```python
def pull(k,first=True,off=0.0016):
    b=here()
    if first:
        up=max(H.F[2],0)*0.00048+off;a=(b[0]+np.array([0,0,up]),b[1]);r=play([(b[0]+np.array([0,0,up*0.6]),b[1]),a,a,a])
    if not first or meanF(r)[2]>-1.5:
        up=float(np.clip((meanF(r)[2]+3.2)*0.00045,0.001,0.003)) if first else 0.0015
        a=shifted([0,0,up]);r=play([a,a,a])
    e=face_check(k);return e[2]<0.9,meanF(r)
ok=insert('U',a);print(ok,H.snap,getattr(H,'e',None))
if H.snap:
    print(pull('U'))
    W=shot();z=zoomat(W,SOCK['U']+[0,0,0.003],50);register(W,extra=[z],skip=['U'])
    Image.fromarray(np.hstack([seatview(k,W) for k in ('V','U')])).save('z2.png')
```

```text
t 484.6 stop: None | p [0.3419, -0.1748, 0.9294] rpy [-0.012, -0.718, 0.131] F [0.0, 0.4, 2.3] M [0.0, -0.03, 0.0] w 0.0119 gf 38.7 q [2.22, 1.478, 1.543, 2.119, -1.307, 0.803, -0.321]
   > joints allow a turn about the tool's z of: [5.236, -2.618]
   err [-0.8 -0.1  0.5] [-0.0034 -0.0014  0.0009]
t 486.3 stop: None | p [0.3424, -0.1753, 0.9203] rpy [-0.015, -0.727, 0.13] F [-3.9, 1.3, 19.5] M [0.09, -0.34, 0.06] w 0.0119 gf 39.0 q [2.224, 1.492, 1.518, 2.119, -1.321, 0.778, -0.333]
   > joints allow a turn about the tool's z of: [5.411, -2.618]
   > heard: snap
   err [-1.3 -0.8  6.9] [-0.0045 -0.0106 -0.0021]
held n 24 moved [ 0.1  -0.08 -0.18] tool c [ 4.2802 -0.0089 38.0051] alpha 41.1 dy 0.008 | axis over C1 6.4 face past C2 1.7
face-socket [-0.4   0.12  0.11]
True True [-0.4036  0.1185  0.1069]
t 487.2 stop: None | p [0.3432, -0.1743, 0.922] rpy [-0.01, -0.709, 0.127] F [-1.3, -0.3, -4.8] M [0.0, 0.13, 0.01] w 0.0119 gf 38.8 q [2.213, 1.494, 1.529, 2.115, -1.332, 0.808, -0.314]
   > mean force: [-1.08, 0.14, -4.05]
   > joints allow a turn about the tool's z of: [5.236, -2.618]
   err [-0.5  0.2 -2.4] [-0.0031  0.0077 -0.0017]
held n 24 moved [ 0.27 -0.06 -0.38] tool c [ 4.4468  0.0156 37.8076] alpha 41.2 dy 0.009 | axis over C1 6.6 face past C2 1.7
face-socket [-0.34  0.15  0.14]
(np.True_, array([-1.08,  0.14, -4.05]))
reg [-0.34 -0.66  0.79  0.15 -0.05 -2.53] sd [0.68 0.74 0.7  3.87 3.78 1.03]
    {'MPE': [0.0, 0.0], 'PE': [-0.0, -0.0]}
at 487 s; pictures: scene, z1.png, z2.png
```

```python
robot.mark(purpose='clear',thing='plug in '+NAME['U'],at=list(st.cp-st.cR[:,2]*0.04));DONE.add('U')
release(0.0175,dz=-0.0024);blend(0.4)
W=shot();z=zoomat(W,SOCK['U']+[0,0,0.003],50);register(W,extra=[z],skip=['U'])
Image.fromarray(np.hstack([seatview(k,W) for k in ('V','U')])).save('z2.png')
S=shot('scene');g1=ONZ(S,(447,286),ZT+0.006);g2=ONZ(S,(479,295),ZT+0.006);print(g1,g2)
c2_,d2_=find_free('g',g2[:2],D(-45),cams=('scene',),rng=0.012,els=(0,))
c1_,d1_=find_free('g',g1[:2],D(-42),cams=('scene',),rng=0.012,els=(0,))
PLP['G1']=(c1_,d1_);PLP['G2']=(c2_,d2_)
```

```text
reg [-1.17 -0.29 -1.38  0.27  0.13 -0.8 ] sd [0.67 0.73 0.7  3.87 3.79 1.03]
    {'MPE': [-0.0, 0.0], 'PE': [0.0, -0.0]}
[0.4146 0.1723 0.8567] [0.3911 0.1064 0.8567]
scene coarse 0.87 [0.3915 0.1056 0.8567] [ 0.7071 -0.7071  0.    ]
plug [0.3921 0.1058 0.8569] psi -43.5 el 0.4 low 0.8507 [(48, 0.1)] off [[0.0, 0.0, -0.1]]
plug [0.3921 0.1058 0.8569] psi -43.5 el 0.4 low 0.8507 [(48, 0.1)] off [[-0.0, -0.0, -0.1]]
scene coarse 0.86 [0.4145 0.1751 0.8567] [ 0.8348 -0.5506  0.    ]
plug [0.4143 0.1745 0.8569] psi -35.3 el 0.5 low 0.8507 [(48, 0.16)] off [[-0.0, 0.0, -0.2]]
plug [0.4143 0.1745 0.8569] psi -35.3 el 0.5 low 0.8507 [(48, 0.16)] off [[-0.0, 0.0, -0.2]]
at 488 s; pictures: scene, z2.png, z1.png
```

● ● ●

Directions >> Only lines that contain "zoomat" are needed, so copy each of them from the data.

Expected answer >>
    W=shot();z=zoomat(W,SOCK['U']+[0,0,0.003],50);register(W,extra=[z],skip=['U'])
W=shot();z=zoomat(W,SOCK['U']+[0,0,0.003],50);register(W,extra=[z],skip=['U'])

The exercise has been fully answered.